Marie-Claire/48

Eugène Fasquelle (p. 178-180).



Dès la première semaine, Mme Alphonse avait fait transformer la chambre d’Eugène en lingerie, et elle m’avait aussitôt installée devant une grande table sur laquelle étaient plusieurs pièces de toile, que je devais transformer en linge de toutes sortes.

Elle venait s’asseoir près de moi, pour faire de la dentelle ; elle restait des journées entières sans me dire un mot.

Quelquefois elle me parlait des armoires pleines de linge de sa mère.

Sa voix était sans timbre, et sa bouche remuait à peine pour parler.

M. Tirande paraissait beaucoup aimer sa bru. Chaque fois qu’il venait, il s’informait de ce qu’elle pouvait désirer.

Elle n’aimait que le linge. Alors il partait en promettant d’acheter d’autres pièces de toile.

M. Alphonse ne paraissait guère qu’aux heures de repas. J’aurais été bien en peine de dire à quoi il employait son temps.

Son visage me rappelait celui de la supérieure. Il avait comme elle la peau jaune et les yeux brillants ; on eût dit qu’il portait en lui un brasier qui pouvait le consumer d’un moment à l’autre.

Il était très pieux, et chaque dimanche, il partait avec Mme Alphonse à la messe du village qu’habitait M. Tirande.

Au commencement, ils voulurent m’emmener dans leur voiture ; mais je refusai, préférant aller à Sainte-Montagne où j’espérais rencontrer Pauline ou Eugène.
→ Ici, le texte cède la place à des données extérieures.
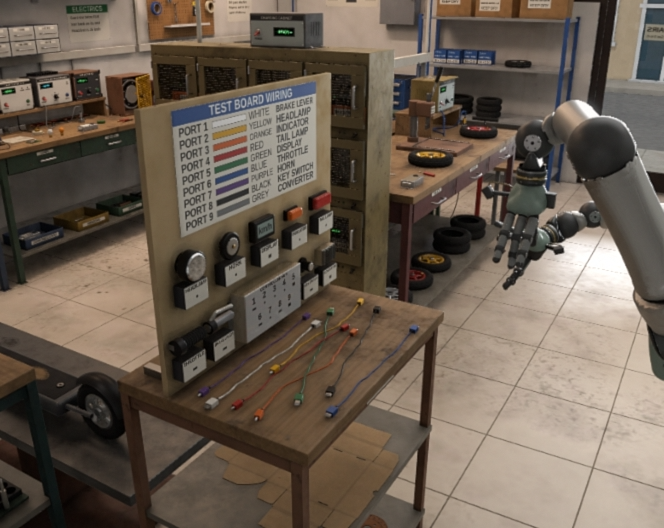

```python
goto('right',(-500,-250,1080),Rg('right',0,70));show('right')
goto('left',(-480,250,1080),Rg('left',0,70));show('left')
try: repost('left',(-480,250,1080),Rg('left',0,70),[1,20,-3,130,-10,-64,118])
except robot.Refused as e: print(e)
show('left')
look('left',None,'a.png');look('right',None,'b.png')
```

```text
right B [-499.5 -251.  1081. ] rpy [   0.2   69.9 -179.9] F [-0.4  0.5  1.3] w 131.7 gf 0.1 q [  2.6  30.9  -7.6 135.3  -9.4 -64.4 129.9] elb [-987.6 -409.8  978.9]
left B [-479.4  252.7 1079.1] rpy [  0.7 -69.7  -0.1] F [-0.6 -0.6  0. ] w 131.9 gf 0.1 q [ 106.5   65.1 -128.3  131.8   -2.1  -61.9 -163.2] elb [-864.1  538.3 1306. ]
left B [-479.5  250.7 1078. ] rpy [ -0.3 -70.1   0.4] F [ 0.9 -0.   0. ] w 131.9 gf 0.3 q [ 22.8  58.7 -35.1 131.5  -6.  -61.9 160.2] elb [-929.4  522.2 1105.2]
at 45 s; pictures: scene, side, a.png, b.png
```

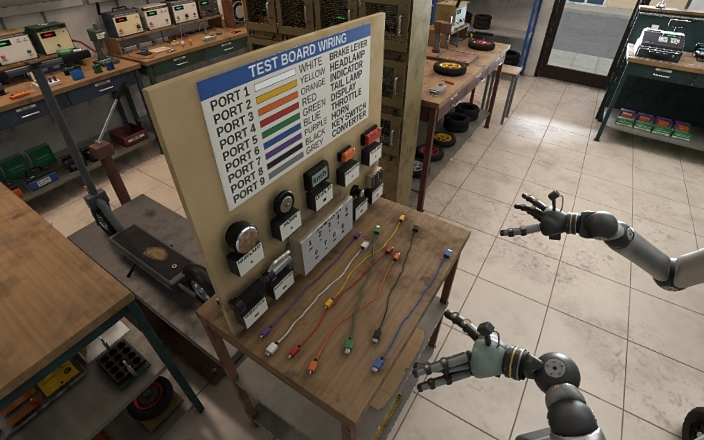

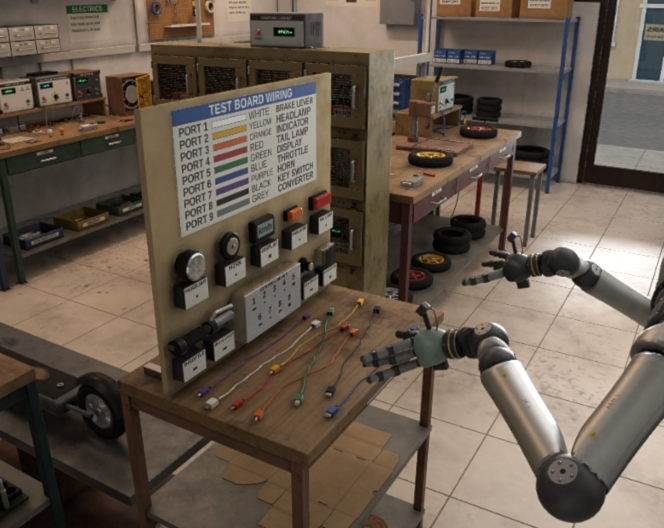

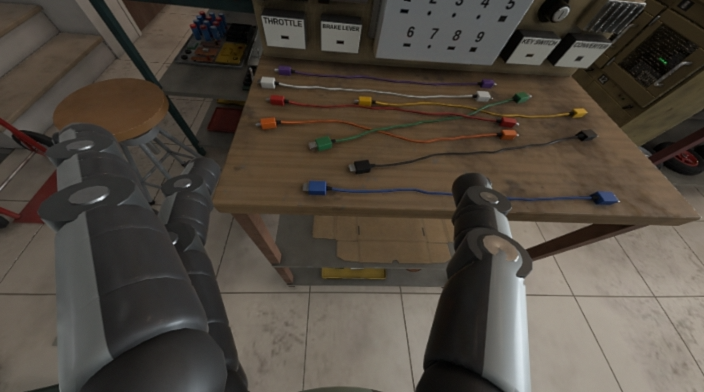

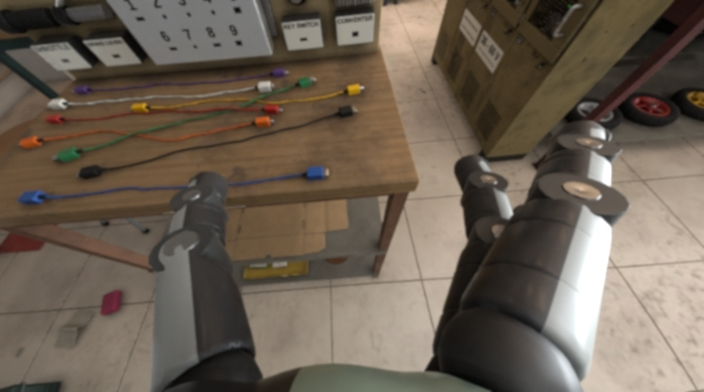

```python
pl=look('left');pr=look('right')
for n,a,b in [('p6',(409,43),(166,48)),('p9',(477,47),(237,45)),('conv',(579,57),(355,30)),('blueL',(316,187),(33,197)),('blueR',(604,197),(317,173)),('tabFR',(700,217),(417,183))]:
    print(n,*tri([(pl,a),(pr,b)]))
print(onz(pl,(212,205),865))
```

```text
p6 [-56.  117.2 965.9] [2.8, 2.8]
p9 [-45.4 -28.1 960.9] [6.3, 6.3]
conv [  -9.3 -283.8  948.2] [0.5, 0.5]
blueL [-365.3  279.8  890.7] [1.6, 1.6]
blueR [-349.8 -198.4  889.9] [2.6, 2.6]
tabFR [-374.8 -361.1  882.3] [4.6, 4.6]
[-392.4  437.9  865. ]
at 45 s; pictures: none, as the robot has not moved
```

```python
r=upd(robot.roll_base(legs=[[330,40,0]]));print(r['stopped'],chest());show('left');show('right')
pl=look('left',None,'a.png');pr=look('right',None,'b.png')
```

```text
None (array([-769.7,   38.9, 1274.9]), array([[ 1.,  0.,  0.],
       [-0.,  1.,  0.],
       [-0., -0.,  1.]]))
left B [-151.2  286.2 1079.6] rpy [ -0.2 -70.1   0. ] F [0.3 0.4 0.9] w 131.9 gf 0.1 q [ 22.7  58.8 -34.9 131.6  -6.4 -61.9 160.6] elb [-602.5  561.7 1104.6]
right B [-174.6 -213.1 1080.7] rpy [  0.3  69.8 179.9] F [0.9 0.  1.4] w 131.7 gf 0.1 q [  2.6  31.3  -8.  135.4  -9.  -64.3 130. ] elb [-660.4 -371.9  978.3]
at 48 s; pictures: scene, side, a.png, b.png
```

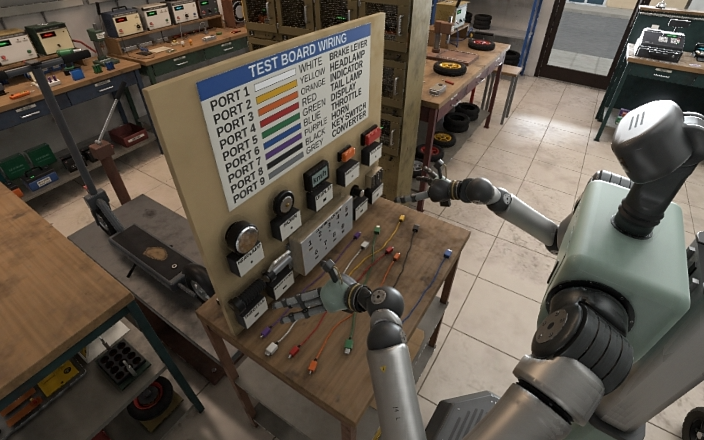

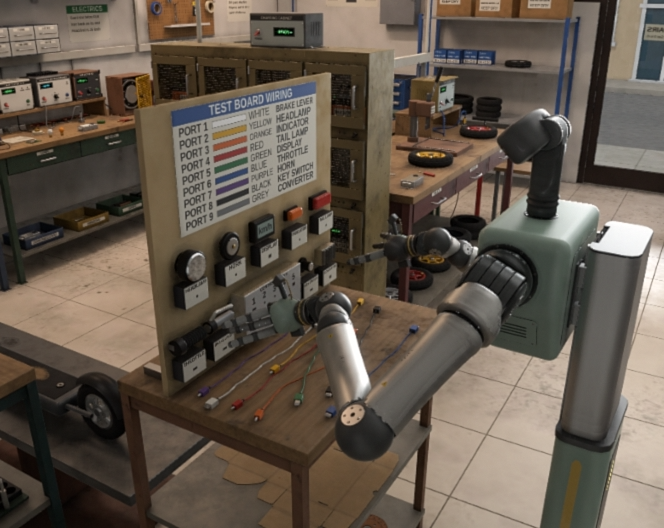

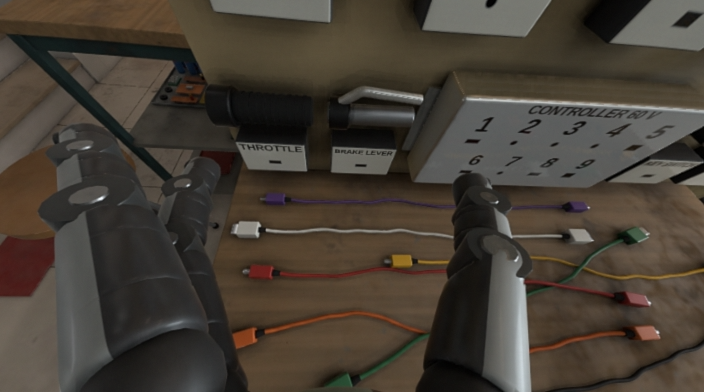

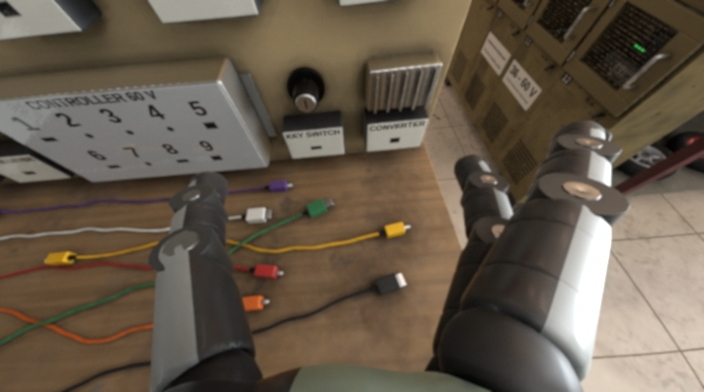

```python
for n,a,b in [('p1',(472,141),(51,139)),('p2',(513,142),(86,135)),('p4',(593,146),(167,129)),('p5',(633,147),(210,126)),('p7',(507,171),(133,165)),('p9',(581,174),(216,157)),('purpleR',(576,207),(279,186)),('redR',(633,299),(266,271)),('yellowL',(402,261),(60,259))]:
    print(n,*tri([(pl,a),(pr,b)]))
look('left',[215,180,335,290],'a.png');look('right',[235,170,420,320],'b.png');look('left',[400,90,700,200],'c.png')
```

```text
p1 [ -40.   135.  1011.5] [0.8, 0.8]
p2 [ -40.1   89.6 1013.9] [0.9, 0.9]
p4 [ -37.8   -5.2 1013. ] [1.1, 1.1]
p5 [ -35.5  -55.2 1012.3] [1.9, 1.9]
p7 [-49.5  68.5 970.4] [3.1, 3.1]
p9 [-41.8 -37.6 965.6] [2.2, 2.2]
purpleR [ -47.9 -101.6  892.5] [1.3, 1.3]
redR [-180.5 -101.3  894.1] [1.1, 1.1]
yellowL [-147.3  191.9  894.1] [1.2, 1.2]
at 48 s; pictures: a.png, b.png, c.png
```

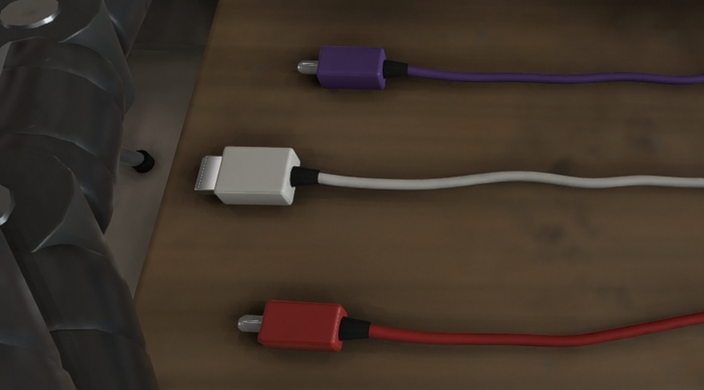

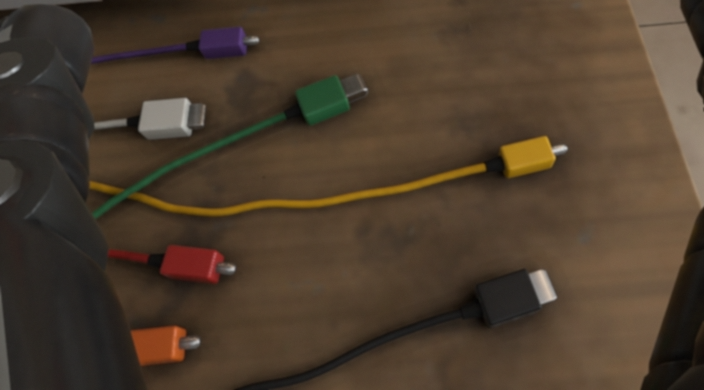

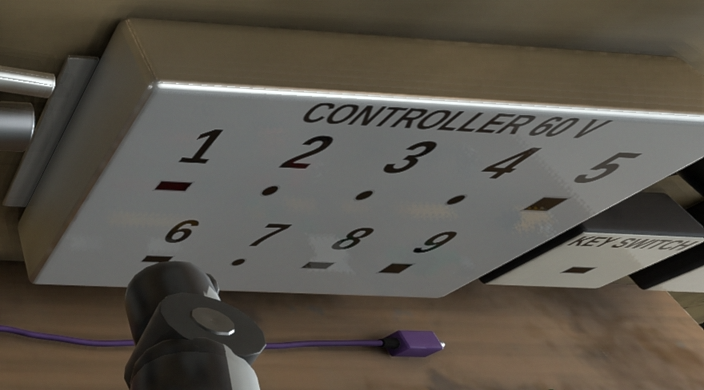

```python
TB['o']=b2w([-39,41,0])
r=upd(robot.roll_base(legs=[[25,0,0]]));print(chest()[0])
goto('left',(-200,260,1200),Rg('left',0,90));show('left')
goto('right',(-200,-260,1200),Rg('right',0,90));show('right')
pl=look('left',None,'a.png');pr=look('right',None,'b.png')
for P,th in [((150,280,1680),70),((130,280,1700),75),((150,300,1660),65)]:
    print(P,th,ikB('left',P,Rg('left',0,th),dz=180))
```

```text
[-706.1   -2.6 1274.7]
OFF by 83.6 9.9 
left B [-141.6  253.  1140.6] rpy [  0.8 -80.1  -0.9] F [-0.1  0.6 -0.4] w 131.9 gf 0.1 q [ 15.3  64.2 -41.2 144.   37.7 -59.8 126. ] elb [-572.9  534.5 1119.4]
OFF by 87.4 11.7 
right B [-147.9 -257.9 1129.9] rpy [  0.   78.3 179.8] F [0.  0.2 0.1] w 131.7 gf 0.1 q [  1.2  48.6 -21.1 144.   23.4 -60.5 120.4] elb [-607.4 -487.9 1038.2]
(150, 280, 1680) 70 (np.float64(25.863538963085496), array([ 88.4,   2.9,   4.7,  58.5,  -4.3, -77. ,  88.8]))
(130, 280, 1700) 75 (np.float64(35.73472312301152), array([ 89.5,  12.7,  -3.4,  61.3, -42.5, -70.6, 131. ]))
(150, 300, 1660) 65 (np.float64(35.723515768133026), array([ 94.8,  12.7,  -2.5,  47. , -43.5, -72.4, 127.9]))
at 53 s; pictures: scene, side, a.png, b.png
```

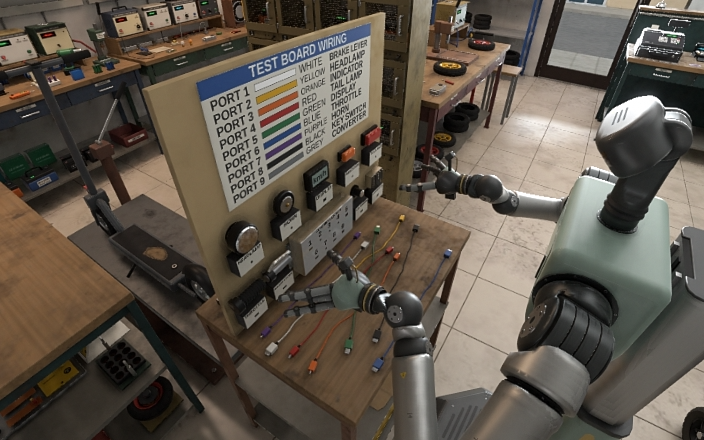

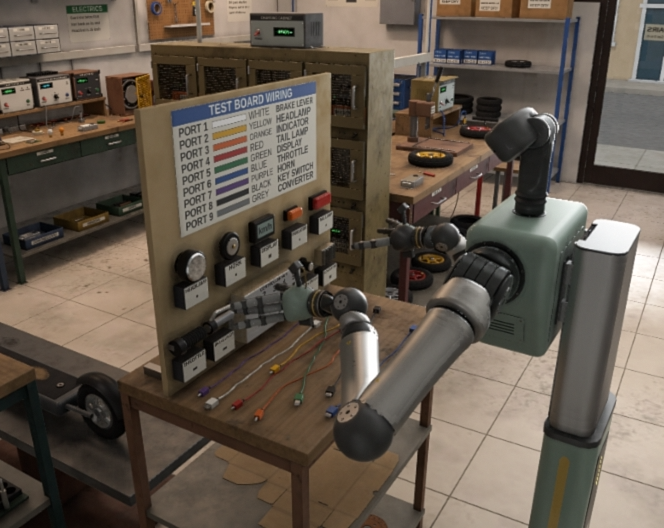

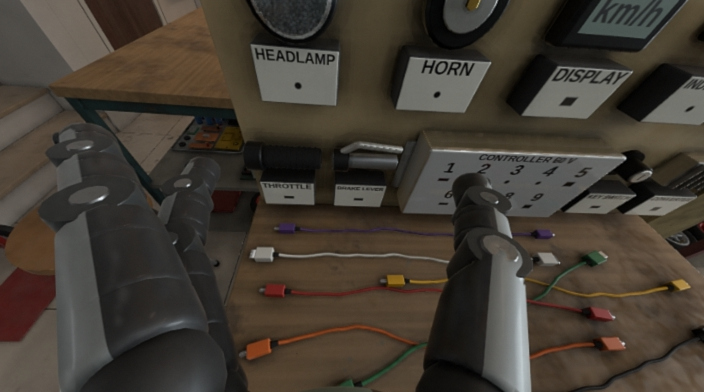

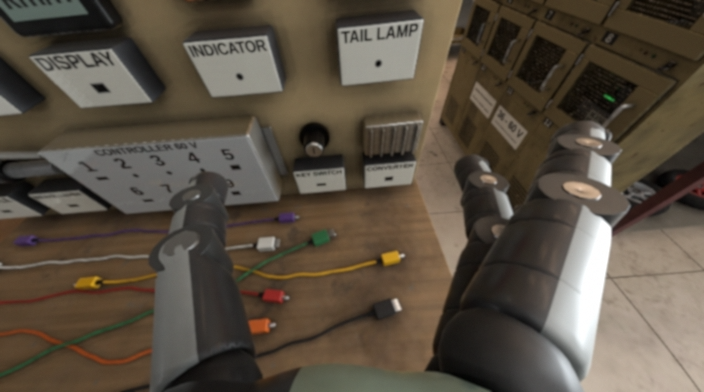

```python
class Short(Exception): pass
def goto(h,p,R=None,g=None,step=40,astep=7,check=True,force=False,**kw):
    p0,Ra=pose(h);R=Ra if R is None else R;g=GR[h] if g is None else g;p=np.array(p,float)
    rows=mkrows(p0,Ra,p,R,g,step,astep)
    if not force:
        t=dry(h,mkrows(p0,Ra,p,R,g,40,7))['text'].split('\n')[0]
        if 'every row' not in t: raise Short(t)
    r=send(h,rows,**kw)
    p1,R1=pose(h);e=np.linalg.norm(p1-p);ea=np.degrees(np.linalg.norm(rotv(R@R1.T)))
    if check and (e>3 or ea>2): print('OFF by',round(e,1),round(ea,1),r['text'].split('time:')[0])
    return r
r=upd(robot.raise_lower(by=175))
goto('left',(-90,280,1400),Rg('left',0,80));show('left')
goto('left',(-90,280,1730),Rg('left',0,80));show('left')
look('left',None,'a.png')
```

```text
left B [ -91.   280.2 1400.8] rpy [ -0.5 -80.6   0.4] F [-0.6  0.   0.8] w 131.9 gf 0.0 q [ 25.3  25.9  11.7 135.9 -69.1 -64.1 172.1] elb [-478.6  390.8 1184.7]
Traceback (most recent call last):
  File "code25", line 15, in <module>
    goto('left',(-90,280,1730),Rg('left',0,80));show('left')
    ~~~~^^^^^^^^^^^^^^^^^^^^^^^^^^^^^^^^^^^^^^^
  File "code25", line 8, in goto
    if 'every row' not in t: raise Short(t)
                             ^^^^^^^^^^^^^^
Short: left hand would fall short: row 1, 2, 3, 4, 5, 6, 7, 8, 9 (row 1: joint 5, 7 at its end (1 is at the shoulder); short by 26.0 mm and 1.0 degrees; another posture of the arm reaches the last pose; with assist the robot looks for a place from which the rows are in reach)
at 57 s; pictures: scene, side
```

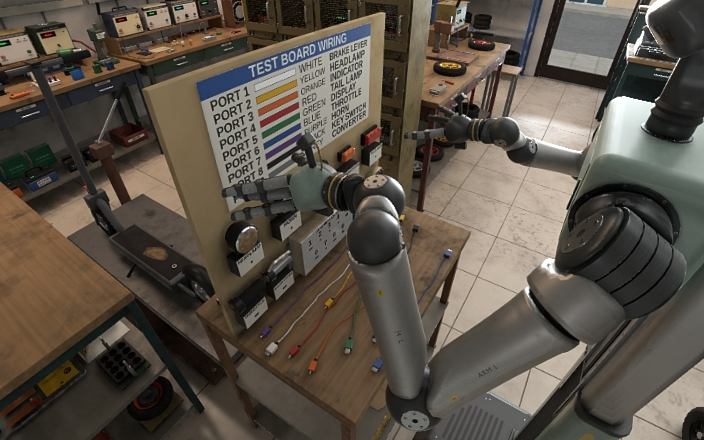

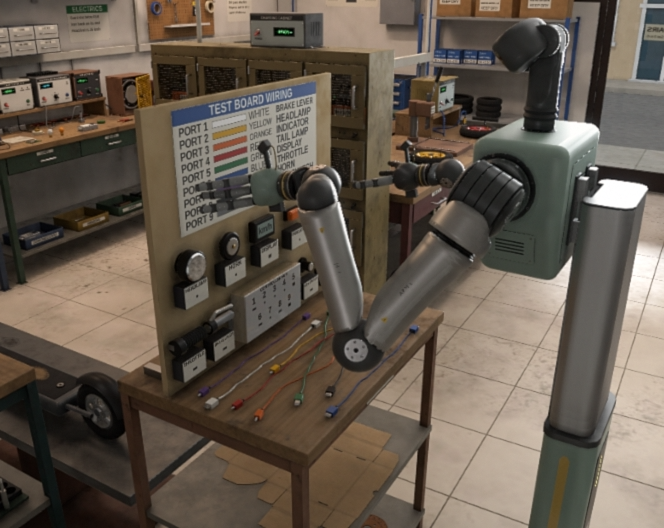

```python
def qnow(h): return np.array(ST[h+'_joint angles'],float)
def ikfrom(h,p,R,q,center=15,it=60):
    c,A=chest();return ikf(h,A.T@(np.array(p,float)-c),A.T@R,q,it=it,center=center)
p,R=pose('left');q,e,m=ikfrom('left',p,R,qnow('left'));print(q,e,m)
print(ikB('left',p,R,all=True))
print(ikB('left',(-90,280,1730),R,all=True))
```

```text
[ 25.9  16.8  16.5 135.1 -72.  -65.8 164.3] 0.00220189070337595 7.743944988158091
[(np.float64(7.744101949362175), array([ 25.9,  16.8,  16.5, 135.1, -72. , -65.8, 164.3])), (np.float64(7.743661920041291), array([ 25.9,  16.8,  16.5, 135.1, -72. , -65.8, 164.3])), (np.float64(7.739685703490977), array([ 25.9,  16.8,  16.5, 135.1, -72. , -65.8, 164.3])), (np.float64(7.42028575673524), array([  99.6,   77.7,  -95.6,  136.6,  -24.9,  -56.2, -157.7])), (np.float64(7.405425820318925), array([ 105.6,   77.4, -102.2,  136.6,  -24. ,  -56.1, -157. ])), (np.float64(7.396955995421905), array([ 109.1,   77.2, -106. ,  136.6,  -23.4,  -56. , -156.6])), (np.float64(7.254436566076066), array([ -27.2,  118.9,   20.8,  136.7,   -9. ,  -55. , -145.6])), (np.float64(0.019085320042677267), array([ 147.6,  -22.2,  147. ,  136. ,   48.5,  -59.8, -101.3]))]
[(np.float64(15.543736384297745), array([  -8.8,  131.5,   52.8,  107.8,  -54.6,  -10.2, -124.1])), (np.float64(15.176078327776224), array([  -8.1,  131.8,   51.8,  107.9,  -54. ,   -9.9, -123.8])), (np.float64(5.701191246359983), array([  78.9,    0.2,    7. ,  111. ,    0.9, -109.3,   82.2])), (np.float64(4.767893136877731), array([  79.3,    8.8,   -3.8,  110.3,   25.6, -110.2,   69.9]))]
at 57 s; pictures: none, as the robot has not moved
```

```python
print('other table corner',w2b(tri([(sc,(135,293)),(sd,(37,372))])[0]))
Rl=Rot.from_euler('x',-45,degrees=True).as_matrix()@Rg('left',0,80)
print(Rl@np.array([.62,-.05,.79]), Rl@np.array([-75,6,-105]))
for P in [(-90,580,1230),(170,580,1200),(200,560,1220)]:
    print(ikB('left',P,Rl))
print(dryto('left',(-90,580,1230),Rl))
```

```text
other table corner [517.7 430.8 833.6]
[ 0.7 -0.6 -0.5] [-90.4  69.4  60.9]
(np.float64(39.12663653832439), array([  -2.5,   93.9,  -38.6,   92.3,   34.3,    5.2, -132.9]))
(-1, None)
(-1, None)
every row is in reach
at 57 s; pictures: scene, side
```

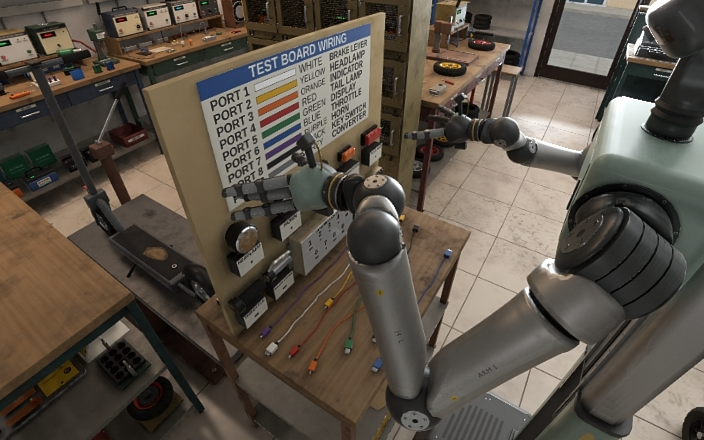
Quelquefois, un des laboureurs venait avec moi, mais le plus souvent, je m’en allais seule, par un chemin de traverse qui diminuait de beaucoup le trajet.

C’était un chemin rude et pierreux qui grimpait sur la colline, à travers les genêts.

À l’endroit le plus élevé, je m’arrêtais devant la maison de Jean le Rouge.

Cette maison était basse et profonde ; les murs étaient aussi noirs que le chaume qui la recouvrait ; et on eût pu passer à côté sans la voir, tant les genêts qui l’entouraient étaient hauts.

J’entrais pour dire bonjour à Jean le Rouge, que je connaissais depuis que j’étais à la ferme de Villevieille.

Il avait toujours travaillé pour maître Sylvain, qui le tenait en grande estime. Eugène disait qu’on pouvait le faire toucher à tout et qu’avec lui les choses étaient toujours bien faites.